I went to Burt’s place and without discussing what we’d just seen on the screen for three and a half hours, he gave me two Percodan for my throbbing head. It wasn’t that he was mean. In a way, I felt he was trying to take care of me for the first time. But when I said that I’d rather have an aspirin, I recognized the sound of his irritated impatience, the “how dare you doubt my know-how” tone, recognized it without registering the recognition. It was a “do it now, go!” command, so I took the pills and immediately felt sick.
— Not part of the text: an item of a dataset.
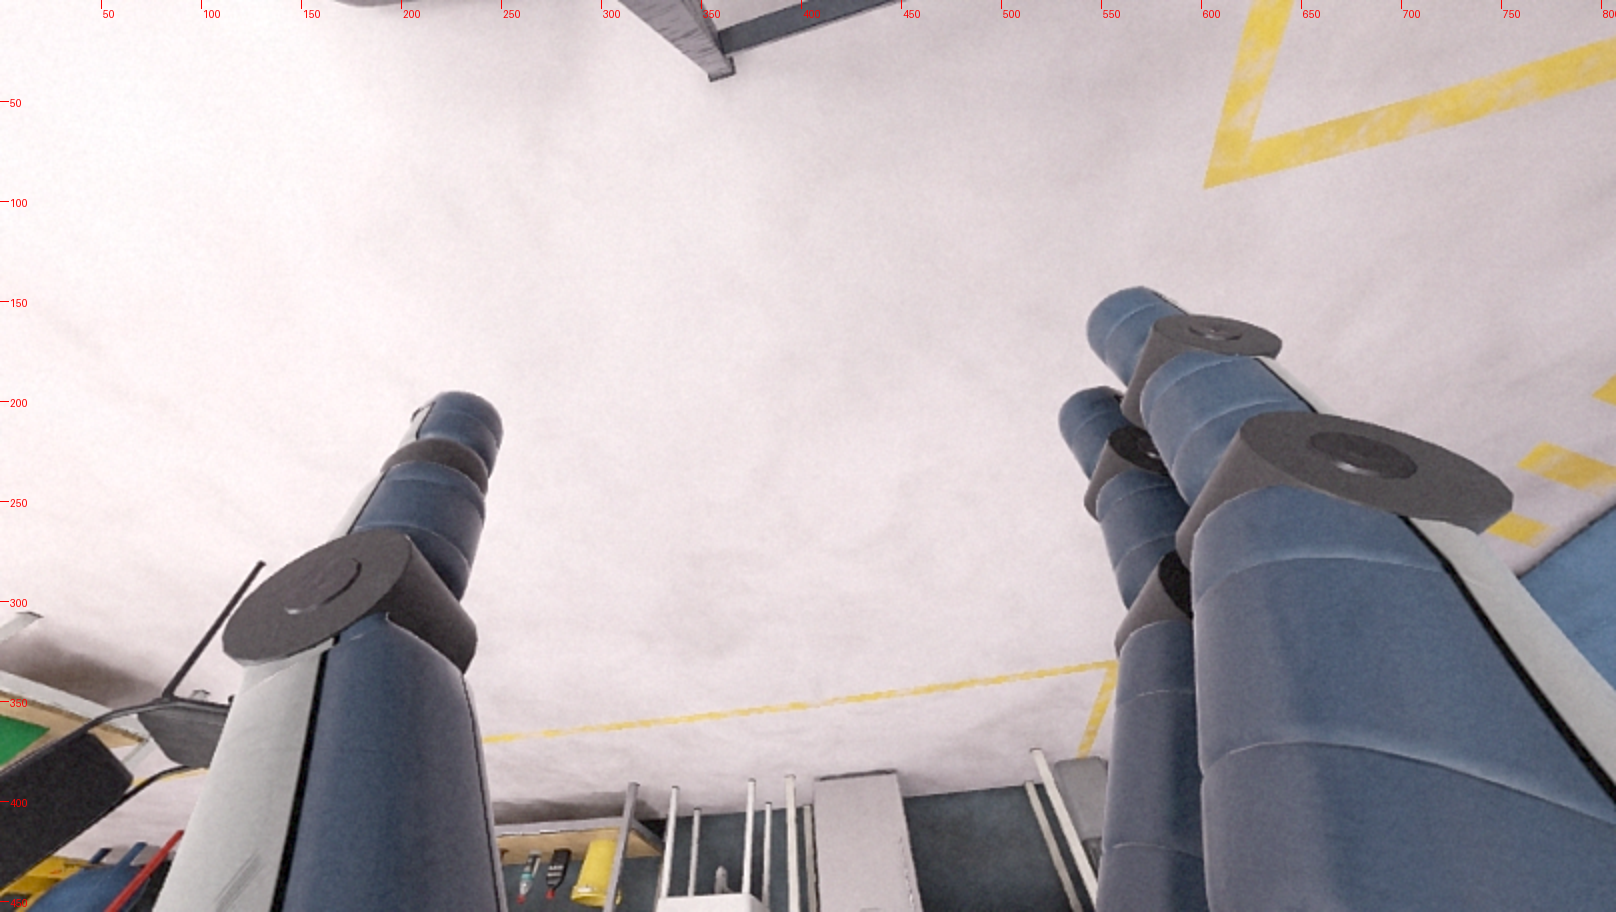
All night my heart raced, either from the drugs or from the day or both. I lay next to Burt, perfectly still, staring at the ceiling.
18
Treading Water
EXCEPT FOR THE tasty little bits that Jackie Babbin shoved under my nose, I didn’t read the reviews when Sybil aired at the end of November. But true to form, I’ve kept many of them.
Variety: “Sybil” boasts an extraordinary performance by title character Sally Field that is as moving as anything ever seen on TV… It is further evidence, following her ‘Stay Hungry’ film performance, that she is now one of the finest young actresses in the U.S.… The impact is devastating.
Cecil Smith, Los Angeles Times: The bravura role here is Sally Field’s—and wonderfully does she play it… Sally’s ability to shift from one of these [personalities] to another in an instant, sometimes to find them tumbling over each other, is little short of astonishing.
The Hollywood Reporter: But it’s Field who dominates the screen, switching from personality to personality like a sparrow hopping from branch to branch in a maple. And it is this tour-de-force performance which allows the viewer to see how nearly normal Sybil really is. After all, we all have our own multiple personalities that we fling up at a moment’s notice. The only difference being that we are in control: Sybil is not.